Bank of Canada action not always prudent or correct…

Have to share this article giving us some history on the accuracy of the Bank of Canada (BOC)  interest rate forecasts…   This should get you thinking a little the next time you hear the  BOC forecasts…. Take a look at this Historical Rates chart.. look at the Bank Prime section…   You will notice some trends of rates hikes followed by rate drops…

We aren’t saying BOC rates will fall anytime soon… it’s clear the rate will go up…. but there is no straight line increase if you look back in history… Increases are followed by decreases…

-1992.. the BOC erred and raised rates thinking the economy was strong but they quickly retreated and reversed those increases after realizing it was too much, too soon.

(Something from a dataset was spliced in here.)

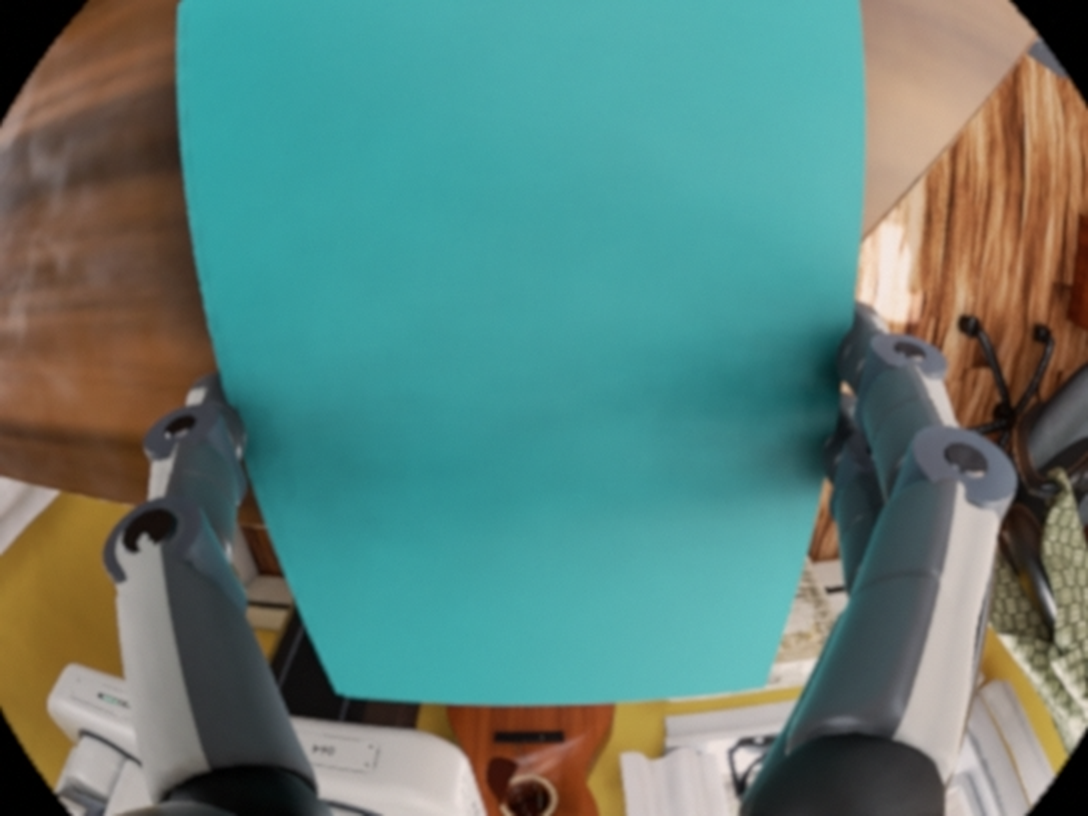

-1995…the Quebec referendum year… remember that?  I do.. I bought a house that year… and interest rates went up 1.00% overnight after fears of a Quebec ‘YES’ vote was more than possible… but then rates dropped like a rock and remained low for several years…

-2000….another recession… the dot.com, dot.bomb error of hi-tech stock greed…  rates had climbed in 1998 and 1999 but dropped in 2001 and remained low once again…

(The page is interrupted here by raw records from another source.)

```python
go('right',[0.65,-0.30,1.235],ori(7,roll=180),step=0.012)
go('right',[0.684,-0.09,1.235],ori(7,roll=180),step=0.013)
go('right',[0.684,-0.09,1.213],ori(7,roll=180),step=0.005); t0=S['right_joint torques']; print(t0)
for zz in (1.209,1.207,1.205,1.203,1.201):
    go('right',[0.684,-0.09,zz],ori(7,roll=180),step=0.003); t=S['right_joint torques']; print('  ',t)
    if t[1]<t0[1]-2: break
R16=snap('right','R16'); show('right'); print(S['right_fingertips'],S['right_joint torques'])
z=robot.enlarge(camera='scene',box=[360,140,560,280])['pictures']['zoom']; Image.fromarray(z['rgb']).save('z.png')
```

-2008…the U.S. mortgage crisis… the worst Global recession since the Great Depression of the ’30s…. we saw BOC drop the rate to a modern-day record low…Bank Prime was 2.25%…

-2010…the BOC kept it’s promise to raise rates and increased the rate by 0.75% over a 3 month span to 3.00%….

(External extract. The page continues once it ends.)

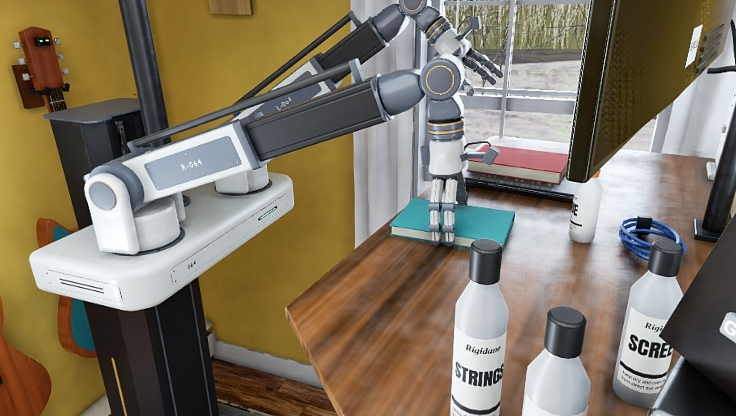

-2011…. ?????  the BOC is expected to raise rates by as much as 1.00% this year, and another 1.50% next year, according to the RBC Economist…. Did the BOC raise rates too quickly?  Can our economy absorb these increases?   Questions that won’t be answered for a while…

It doesn’t mean you have to sit and do nothing

But this doesn’t mean you have to stand by and be a spectator.   By keeping informed with historical trends and understanding your own personal situation, you can be in control…. Understand where you fit in… Is Fixed rate better for you now?  Does Variable Rate still make sense for you?   Can you handle the potential increases that are coming?    A good Mortgage Broker can help guide you to the right answer… Remember, it’s your mortgage, your payment…your decision.

Fixed rates are heading up

Fixed mortgage rates are going up.   Already, TD Canada Trust has announced they are hiking rates by 0.25%.  Their new ‘best advertised rate’ is 4.39%.   They are also increasing their 5 year posted rate by 0.25% to 5.44%.  This posted rate is important if you are buying with less 20% down.   All Banks must qualify borrowers with the posted 5 year fixed rate, or the prescribed rate.

The bond market has climbed steadily over the past few weeks… 5 year Canadian Bond yield is at 2.74% today.  That’s an 8 month high.   The last time the bond was this high, the best 5 year fixed rate was 4.29%.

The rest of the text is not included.